The Genetics of Neurodevelopmental Disorders PDF Free Download
The term “neurodevelopmental disorders” is clinically defined in psychiatry as “a group of conditions with onset in the developmental period… characterized by developmental deficits that produce impairments of personal, social, academic, or occupational functioning”.1 This term encompasses the clinical categories of intellectual disability (ID), developmental delay (DD), autism spectrum disorders (ASD), attention-deficit hyperactivity disorder (ADHD), speech and language disorders, specific learning disorders, tic disorders, and others.
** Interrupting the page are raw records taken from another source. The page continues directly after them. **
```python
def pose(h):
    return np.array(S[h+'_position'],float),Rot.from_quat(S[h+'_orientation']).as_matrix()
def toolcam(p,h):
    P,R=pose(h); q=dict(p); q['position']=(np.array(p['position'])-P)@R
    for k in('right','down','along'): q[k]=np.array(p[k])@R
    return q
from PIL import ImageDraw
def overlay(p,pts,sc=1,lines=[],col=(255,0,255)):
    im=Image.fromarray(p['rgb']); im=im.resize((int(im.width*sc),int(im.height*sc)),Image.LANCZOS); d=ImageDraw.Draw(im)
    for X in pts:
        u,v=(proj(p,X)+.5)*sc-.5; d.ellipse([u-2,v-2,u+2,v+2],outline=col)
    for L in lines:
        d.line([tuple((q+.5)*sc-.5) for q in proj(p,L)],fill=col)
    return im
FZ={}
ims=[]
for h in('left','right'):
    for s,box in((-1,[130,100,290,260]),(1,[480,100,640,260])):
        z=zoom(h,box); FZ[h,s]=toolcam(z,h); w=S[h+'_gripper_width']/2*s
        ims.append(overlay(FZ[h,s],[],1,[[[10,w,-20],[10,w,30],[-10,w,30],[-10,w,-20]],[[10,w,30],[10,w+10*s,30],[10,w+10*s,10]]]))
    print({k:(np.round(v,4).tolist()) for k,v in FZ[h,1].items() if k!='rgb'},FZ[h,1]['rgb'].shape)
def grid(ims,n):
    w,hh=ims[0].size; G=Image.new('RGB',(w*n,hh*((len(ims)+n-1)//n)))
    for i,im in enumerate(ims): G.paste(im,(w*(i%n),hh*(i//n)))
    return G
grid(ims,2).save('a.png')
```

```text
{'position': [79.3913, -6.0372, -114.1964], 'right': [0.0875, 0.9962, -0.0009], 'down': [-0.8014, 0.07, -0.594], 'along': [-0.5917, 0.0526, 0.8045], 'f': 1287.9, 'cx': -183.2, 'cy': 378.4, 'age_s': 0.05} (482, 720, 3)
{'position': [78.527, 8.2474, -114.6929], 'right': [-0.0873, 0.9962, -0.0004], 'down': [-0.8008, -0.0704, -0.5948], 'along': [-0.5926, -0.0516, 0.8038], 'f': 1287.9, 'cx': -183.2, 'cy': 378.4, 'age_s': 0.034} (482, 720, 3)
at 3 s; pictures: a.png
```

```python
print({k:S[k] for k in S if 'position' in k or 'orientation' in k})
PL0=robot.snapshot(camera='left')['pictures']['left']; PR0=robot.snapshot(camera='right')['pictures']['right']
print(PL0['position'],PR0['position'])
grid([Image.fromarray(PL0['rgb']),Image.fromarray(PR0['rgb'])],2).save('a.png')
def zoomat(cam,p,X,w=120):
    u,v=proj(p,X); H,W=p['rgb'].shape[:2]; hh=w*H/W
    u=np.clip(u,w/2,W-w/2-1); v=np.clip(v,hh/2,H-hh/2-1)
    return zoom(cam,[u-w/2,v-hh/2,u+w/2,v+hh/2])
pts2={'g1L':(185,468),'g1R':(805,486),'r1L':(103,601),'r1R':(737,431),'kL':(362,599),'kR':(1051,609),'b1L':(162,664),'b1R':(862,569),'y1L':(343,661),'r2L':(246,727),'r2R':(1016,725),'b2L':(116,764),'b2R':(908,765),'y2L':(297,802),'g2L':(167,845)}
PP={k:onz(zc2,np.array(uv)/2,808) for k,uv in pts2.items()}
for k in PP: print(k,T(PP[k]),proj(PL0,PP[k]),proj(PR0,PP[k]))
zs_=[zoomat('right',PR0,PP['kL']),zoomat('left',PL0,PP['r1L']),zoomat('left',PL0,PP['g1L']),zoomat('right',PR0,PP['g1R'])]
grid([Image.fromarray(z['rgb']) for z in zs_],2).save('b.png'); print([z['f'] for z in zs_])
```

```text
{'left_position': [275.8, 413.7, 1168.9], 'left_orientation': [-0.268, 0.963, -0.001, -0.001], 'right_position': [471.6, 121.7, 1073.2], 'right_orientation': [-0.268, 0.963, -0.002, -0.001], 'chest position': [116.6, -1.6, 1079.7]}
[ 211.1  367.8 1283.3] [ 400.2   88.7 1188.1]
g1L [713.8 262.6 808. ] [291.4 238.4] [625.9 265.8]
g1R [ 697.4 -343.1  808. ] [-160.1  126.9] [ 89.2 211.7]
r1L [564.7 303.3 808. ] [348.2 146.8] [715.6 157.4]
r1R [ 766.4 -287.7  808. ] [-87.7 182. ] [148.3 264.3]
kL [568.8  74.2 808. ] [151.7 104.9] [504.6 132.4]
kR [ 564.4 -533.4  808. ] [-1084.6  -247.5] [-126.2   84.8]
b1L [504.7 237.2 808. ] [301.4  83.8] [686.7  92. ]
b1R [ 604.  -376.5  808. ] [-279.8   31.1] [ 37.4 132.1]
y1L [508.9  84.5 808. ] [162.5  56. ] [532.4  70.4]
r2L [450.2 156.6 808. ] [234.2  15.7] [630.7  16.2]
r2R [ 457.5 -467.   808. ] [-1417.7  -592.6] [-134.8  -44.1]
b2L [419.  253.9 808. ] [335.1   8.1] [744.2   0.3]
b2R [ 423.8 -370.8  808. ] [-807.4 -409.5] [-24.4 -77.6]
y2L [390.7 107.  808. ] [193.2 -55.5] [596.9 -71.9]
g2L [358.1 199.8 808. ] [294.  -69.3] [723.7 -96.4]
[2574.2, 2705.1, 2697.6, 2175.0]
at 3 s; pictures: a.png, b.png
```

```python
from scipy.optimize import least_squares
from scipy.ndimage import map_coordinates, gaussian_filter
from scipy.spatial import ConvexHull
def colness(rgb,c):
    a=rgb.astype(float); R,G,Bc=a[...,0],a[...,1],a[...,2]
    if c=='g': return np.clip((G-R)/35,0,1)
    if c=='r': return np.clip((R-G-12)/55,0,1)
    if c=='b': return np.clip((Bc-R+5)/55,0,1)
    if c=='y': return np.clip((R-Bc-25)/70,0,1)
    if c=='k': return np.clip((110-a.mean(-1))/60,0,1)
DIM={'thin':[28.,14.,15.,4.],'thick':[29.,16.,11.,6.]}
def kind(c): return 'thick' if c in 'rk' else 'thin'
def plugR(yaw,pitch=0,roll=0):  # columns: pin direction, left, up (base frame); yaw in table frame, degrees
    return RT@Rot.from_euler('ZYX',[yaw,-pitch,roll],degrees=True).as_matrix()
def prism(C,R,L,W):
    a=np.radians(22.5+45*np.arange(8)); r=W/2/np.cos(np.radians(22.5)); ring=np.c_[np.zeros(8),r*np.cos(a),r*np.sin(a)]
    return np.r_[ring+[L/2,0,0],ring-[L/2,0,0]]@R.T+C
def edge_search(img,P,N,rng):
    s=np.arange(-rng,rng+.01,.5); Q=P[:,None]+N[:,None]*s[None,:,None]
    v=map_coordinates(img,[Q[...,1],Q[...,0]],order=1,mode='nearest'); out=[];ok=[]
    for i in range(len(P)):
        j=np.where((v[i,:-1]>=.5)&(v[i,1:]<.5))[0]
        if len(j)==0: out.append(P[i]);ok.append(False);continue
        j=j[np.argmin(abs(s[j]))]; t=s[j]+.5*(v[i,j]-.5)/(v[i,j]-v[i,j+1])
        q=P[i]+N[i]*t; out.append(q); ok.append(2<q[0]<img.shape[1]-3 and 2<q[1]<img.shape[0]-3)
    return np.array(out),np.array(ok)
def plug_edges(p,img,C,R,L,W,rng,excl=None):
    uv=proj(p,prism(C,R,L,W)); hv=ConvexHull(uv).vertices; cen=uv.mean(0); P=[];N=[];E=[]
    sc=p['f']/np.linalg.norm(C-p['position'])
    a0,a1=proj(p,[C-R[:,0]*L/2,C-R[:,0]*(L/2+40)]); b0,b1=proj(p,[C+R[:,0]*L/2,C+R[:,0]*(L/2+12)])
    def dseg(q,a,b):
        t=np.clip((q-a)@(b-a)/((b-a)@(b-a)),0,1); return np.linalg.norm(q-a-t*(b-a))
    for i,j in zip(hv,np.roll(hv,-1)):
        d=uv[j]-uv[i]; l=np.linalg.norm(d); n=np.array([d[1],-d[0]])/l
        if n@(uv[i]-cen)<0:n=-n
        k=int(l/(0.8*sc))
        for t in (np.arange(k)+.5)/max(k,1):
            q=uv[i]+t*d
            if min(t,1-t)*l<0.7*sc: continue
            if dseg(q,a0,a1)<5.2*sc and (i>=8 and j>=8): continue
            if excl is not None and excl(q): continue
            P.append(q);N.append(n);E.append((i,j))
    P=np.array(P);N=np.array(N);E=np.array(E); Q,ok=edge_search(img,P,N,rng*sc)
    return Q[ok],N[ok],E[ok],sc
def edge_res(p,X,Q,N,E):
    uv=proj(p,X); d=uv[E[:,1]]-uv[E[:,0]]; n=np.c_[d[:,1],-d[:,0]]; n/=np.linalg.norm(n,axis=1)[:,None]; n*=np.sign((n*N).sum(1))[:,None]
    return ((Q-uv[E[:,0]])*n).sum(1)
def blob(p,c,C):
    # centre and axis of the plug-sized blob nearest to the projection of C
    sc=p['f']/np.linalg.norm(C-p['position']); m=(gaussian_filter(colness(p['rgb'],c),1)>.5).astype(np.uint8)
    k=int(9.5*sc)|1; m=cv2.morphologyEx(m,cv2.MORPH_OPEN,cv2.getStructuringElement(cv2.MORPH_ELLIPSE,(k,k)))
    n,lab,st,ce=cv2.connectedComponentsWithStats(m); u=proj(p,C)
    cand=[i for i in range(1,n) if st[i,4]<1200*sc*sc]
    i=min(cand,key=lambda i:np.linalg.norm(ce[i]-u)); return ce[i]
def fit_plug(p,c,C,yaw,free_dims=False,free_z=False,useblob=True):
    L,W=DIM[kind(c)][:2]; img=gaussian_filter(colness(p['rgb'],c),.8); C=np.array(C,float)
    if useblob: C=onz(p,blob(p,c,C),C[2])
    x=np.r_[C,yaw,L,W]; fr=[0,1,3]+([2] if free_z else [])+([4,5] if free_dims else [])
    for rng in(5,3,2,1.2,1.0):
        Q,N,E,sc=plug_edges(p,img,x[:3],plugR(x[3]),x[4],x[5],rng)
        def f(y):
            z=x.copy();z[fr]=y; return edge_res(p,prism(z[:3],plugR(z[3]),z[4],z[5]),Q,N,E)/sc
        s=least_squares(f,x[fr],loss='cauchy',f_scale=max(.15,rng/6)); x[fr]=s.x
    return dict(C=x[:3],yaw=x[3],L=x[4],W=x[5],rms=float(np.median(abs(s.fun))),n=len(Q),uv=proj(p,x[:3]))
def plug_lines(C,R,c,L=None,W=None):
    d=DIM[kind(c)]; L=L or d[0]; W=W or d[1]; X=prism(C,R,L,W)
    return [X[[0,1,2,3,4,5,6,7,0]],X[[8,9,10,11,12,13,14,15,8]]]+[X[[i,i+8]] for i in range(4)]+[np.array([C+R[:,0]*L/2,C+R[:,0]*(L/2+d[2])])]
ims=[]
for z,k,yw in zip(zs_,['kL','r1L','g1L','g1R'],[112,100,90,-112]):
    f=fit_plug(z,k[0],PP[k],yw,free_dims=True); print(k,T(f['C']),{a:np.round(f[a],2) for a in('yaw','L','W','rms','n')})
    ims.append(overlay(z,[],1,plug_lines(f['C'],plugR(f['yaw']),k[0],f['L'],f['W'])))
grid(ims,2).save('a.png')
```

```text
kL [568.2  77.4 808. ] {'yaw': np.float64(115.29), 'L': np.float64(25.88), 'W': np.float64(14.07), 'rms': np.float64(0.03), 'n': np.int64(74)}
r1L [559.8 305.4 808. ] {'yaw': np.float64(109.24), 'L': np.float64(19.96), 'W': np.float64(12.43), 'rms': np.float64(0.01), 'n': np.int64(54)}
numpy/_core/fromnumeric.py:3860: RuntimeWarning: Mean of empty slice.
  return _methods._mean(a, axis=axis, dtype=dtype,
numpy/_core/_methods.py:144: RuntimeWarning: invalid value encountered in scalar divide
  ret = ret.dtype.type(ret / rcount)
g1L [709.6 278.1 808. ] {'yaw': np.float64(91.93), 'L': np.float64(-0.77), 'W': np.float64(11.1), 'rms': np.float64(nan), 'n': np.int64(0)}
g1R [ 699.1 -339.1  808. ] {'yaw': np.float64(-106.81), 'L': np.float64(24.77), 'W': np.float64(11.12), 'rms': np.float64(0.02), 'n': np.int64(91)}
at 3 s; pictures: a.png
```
However, the term can be defined differently, not based on age of onset or clinical presentation, but by an etiological criterion, to mean disorders arising from aberrant neural development. This definition includes many forms of epilepsy (considered either as a distinct disorder or as a comorbid symptom) as well as disorders such as schizophrenia (SZ), which have later onset but which can still be traced back to neurodevelopmental origins.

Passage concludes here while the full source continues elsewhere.